Da violência nos serviços de saúde

[Texto em parceria Flavio Goulart e Henriqueta Camarotti]

Lê-se no Correio Braziliense (e não o é a primeira vez que se ver este tipo de notícia) que pacientes irritados com a demora no atendimento na UPA do Recanto das Emas depredaram a unidade, desencadeando também uma briga com vigilantes que tentavam conter o tumulto. O saldo foi de portas quebradas, equipamentos jogados no chão, gritaria e desespero, com um segurança agredindo um homem que supostamente segurava no colo uma criança autista. Um ou dois dias depois disso, ouço notícia na CBN sobre a agressão sofrida por uma professora, por parte da mãe e da avó de uma criança, dentro da sala de aula de uma escola pública aqui no DF. Diriam alguns que isso é o resultado do acúmulo de falhas que não só tais estabelecimentos, mas os serviços públicos como um todo apresentam, despertando a justa ira da população.
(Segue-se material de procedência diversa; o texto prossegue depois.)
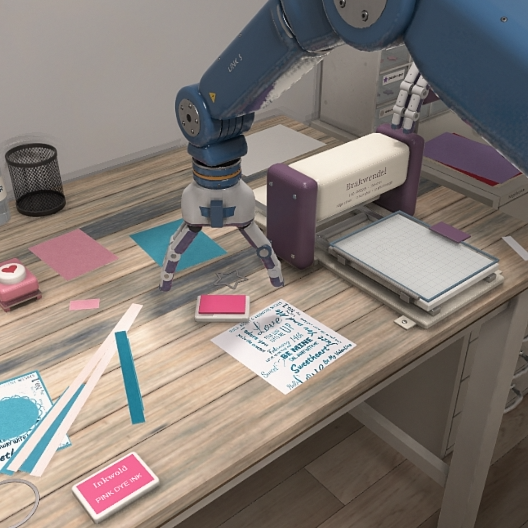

Outros, entretanto, responsabilizariam os próprios usuários, que seriam incapazes de compreender as dificuldades dos serviços e mesmo a lógica de atendimento, partindo para a agressão física contra pessoas que estão ali para ajudar. Nem tanto ao mar, nem tanto à terra. Acontecimentos assim exigem um mínimo de reflexão, principalmente por serem repetitivos, sem perder de vista a necessária isenção de ânimo. Vamos lá…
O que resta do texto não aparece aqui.